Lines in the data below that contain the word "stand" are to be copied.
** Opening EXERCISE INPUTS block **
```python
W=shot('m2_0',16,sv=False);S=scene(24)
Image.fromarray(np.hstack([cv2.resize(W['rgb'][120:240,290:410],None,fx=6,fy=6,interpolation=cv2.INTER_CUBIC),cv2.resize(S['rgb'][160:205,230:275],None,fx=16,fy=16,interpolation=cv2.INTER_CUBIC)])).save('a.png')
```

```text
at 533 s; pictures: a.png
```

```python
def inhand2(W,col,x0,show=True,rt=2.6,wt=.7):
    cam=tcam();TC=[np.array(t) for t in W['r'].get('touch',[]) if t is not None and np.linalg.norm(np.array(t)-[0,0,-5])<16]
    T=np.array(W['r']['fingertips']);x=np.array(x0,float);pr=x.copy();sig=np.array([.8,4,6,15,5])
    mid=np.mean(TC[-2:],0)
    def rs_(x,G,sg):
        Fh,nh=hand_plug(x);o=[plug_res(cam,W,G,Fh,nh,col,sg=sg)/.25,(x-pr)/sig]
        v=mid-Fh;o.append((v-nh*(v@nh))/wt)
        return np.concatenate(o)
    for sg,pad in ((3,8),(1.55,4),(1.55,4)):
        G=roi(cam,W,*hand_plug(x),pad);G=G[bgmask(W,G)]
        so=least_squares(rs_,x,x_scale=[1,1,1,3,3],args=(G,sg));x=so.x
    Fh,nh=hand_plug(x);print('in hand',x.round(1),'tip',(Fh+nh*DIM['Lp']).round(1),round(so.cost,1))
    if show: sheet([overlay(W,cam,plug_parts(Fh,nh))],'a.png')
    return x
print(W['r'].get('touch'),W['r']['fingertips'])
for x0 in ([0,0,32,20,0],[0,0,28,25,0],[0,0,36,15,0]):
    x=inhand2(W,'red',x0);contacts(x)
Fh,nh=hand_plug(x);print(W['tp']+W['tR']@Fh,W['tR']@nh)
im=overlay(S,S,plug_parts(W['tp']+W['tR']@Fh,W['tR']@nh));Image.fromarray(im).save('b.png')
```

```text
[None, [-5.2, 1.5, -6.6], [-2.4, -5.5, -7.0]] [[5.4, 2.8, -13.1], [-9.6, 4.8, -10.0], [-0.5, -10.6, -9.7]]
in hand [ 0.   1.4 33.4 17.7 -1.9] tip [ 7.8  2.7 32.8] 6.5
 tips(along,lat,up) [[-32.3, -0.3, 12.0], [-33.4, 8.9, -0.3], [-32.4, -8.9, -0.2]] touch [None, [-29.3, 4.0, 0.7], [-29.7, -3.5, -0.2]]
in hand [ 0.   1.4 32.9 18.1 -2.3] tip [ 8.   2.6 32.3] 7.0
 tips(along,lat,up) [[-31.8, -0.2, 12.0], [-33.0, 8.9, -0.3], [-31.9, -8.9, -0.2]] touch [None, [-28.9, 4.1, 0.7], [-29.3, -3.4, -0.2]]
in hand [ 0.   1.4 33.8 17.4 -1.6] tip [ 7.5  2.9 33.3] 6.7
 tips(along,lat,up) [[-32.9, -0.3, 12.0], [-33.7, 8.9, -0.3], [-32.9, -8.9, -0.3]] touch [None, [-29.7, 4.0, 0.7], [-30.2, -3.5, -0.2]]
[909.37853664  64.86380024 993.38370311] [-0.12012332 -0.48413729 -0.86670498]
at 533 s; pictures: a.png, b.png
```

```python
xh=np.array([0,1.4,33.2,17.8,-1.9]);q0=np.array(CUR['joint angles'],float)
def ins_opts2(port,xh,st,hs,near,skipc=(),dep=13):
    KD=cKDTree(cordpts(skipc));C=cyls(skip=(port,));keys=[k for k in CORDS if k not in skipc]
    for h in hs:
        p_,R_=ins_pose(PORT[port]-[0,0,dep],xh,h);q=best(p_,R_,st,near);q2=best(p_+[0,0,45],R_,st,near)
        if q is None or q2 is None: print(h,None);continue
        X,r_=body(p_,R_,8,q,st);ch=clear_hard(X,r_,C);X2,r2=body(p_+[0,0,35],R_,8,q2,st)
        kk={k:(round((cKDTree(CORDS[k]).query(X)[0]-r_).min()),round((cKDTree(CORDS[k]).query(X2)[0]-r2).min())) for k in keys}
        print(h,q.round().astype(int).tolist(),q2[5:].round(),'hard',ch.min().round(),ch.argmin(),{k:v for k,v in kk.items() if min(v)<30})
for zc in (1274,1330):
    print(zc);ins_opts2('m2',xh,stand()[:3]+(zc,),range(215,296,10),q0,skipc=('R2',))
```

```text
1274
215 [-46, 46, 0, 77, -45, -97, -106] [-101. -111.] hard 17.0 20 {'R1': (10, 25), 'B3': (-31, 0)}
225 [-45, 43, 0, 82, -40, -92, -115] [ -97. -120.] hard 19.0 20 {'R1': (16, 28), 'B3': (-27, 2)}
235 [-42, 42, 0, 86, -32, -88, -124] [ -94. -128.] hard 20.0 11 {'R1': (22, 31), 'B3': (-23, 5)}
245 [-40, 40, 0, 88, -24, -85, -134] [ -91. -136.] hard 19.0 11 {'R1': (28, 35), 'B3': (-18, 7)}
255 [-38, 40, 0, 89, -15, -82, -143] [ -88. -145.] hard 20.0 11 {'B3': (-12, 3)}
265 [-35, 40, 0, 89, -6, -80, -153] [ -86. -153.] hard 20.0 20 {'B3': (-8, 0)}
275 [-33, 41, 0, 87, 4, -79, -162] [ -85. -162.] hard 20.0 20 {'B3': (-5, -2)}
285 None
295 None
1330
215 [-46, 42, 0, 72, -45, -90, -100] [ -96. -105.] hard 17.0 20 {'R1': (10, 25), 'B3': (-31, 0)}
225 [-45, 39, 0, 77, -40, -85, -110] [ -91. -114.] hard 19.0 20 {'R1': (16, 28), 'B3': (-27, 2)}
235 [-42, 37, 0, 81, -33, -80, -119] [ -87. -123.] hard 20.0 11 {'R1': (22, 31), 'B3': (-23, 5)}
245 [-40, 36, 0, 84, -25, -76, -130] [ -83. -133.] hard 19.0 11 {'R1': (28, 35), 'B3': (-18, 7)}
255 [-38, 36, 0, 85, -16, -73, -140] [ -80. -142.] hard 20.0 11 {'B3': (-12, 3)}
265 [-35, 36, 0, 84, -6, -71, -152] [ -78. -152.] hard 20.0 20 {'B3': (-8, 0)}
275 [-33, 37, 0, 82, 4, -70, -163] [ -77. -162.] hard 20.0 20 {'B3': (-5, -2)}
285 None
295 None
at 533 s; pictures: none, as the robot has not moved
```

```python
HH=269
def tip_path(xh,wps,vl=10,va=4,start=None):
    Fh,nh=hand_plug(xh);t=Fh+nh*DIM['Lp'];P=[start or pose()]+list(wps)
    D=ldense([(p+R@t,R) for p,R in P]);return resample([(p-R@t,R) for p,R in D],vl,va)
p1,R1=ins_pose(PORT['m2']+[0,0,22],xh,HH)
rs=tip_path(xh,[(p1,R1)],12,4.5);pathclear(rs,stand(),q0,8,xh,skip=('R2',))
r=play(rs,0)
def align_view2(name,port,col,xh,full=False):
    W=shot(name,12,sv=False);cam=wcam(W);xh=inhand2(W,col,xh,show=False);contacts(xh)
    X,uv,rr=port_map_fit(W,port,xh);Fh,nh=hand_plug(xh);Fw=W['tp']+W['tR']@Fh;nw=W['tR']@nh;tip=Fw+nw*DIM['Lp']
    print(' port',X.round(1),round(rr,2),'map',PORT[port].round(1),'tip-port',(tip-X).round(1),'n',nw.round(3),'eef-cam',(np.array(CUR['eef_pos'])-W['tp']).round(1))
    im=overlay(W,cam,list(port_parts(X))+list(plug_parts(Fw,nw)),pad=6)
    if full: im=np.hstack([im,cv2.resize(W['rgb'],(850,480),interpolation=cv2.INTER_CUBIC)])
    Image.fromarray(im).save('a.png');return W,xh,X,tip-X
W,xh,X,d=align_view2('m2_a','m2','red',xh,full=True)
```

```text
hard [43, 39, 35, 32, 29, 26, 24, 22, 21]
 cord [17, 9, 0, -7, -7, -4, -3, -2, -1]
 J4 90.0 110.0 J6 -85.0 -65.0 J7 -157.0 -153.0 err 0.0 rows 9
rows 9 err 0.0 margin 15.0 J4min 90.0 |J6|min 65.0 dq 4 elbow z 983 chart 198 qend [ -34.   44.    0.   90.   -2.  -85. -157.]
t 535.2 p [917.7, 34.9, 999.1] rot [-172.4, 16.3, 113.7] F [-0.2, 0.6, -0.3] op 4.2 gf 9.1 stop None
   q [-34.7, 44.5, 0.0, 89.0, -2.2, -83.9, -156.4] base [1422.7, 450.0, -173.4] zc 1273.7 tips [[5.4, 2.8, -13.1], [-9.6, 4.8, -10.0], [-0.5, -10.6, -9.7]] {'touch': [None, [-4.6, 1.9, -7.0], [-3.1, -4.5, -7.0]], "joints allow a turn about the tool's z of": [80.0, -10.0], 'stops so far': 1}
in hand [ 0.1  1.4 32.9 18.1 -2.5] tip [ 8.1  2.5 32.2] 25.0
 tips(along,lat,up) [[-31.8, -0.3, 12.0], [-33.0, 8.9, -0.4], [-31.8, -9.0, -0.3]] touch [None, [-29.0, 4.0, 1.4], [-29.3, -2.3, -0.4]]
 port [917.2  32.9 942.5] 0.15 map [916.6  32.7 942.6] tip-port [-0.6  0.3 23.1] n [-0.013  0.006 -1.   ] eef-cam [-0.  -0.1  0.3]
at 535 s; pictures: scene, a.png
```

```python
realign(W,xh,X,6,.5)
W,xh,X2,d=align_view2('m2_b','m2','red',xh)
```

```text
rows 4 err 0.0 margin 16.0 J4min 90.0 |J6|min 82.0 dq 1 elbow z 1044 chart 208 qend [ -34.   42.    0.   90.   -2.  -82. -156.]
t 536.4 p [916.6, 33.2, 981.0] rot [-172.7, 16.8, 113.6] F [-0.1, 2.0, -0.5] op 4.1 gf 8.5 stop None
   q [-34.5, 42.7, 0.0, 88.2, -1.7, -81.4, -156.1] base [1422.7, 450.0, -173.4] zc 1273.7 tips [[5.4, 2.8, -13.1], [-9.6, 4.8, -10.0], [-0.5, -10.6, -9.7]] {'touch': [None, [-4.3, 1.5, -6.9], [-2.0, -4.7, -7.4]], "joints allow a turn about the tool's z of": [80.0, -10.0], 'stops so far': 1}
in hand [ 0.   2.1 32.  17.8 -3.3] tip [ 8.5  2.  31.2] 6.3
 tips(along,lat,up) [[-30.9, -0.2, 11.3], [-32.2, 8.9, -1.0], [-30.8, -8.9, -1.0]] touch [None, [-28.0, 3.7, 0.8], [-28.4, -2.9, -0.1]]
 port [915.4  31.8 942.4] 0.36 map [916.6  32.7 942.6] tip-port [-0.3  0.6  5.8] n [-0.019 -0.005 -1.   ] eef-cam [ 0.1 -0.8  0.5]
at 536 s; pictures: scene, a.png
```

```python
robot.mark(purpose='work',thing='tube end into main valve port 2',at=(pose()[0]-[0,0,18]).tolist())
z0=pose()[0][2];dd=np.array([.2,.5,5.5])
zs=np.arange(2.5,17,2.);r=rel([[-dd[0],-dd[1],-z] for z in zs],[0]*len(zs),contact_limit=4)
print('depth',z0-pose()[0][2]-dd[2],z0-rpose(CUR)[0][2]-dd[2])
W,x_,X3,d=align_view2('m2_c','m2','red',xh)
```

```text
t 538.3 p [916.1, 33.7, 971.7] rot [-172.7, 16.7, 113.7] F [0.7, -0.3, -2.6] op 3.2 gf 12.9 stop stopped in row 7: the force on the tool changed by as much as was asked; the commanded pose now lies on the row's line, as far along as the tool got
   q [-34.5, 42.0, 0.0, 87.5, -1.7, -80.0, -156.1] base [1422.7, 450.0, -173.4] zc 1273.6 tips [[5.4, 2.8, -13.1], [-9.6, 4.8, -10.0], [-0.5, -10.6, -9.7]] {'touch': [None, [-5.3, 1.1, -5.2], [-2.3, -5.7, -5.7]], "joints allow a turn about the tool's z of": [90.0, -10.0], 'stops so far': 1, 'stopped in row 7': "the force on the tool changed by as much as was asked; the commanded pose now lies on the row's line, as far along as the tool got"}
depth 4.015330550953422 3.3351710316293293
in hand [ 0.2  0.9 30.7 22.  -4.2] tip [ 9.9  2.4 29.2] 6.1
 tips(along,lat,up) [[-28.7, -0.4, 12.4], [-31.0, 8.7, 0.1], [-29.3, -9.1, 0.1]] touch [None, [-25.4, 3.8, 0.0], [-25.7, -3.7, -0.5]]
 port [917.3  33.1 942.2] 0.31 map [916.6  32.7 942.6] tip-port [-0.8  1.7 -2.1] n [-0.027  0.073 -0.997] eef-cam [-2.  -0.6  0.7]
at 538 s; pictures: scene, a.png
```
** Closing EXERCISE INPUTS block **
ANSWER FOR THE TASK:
    print(zc);ins_opts2('m2',xh,stand()[:3]+(zc,),range(215,296,10),q0,skipc=('R2',))
rs=tip_path(xh,[(p1,R1)],12,4.5);pathclear(rs,stand(),q0,8,xh,skip=('R2',))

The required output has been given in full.